For all of its great blessings, it may be that the success of Christendom lulled us to sleep in the face of this temptation to worldly love. After all, our cultures and governments have been informed by God’s Word for thousands of years. We have often held Christian faithfulness in high esteem. As a result, we have experienced great overlap between “worldly” ideas of love and Christian ideas of love. But this was never uniform, for government in a fallen world was always prone to sin. And as the West continues to apostatize, this overlap will continue to shrink.
And so, Christians need to adjust our expectations. Though it can be recognized by natural law, the love God commands is and always will be alien to those enslaved by sin. That didn’t suddenly change due to modernism. We shouldn’t expect the world to be impressed with how much we love by modern standards, but uncomfortable with how much we love by God’s. We must therefore become all the more careful about judging our love according to God’s Word rather than worldly philosophies. The more Christians do this, the more we will fulfill our Lord’s command to love one-another.

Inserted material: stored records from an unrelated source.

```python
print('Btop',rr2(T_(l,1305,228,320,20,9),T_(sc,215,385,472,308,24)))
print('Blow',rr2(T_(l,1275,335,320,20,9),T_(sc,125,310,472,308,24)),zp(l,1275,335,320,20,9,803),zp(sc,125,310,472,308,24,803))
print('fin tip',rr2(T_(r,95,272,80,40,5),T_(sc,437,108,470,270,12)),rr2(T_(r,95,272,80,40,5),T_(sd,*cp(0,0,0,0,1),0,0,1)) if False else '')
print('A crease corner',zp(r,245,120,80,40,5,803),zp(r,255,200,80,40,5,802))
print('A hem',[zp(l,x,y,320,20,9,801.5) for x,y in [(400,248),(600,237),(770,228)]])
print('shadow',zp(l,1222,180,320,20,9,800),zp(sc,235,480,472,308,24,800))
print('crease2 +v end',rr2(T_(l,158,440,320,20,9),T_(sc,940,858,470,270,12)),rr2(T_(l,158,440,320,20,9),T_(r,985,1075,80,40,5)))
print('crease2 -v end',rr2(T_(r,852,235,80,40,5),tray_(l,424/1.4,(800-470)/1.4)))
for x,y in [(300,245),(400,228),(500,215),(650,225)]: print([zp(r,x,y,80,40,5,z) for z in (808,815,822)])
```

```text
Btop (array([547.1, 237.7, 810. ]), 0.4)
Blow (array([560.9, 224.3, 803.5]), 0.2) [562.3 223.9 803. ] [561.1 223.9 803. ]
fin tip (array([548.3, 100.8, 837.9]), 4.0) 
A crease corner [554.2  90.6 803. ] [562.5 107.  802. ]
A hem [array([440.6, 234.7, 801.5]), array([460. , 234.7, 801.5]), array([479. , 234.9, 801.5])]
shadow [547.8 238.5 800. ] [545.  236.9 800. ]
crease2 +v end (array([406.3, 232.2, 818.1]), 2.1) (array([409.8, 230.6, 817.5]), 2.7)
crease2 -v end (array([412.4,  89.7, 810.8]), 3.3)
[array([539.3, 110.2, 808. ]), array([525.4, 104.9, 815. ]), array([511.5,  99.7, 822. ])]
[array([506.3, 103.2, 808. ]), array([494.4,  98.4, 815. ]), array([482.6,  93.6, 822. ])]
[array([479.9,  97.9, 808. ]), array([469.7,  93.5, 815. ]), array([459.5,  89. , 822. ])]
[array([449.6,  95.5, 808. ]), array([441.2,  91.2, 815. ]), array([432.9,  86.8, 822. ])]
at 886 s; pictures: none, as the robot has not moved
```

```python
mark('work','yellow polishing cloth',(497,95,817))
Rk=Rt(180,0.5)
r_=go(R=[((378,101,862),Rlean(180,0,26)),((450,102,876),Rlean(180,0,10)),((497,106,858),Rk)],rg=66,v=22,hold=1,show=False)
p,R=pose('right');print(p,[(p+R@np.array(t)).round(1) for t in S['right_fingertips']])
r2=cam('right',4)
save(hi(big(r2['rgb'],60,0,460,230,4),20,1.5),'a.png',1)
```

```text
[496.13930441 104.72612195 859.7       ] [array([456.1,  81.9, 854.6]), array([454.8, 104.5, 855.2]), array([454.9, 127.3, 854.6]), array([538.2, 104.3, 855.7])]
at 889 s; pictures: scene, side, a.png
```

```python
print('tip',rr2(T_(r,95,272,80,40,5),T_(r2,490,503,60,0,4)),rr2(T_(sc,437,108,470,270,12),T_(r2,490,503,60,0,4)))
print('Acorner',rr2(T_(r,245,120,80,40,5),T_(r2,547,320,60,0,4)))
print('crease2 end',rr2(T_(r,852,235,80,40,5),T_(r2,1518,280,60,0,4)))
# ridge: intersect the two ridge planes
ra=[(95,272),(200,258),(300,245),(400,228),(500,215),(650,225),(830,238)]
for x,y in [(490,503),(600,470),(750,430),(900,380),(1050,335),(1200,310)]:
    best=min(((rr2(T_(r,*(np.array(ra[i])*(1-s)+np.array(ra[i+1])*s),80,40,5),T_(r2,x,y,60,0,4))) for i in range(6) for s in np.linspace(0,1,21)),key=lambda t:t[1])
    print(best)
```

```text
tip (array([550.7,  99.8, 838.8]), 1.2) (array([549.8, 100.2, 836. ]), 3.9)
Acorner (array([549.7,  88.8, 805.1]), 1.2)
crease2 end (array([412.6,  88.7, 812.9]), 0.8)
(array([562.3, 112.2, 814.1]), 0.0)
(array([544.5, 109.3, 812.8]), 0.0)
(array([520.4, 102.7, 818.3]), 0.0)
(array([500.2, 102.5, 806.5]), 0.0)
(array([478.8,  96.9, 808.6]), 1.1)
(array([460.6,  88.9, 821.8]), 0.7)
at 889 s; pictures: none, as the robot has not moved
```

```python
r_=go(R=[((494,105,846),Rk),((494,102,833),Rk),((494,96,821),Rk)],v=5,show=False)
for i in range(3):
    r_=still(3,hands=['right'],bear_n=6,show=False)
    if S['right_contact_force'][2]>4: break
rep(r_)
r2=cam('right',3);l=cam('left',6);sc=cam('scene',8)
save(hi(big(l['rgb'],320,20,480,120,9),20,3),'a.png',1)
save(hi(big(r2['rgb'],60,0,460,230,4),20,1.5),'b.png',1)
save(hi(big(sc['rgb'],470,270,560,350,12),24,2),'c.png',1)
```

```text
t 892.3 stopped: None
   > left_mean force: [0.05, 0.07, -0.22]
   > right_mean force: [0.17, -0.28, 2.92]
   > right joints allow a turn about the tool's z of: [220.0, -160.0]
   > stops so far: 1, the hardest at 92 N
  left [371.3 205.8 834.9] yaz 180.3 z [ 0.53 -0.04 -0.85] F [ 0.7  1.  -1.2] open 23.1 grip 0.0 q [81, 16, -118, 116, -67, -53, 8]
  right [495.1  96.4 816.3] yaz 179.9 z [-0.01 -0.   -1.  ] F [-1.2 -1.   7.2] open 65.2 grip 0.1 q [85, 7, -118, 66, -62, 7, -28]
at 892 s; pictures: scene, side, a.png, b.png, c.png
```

It is interesting to not that nowhere did Jesus say that if you love each other as God wants, then the world will hate and despise us LESS. Or that Nefarious will leave us alone because we are loving each other. If nothing else, when we love as God truly wants us to love and not as the world wants us to love, this will cause the world to hate us even more. If you think that a non-believer is a target for Nefarious because he loves as the world loves, wait until you see what Nefarious will try to do to the true believer who loves as God wants- being patient and kind, not boasting, not being proud (contrary to what Rainbow Ramadan teaches), not delighting in evil but rejoicing with the truth, and so on.
We really have a massively screwed-up definition of what love is, don’t we? The world says that if a car is speeding at 60mph towards a 900-foot cliff, we should encourage the driver to step on the pedal and go faster; after all, “you do you,” right? (I absolutely DESPISE that line) We don’t want to hurt anyone’s feelings or be a big bad meanie, right?
But God says that if you love that person, you will warn them- first gently, then sternly- that they are heading towards a cliff and they will perish unless they hit the breaks right now. Further, if you don’t do so now, sooner or later you will not be able to keep yourself from going over the cliff. You will have no choice but to go over it.
To paraphrase my favorite Bible commentator, Matthew Henry, it is better to endure the curses of the world now because of your faithfulness than to listen to their curses on the Judgment Day for your unfaithfulness.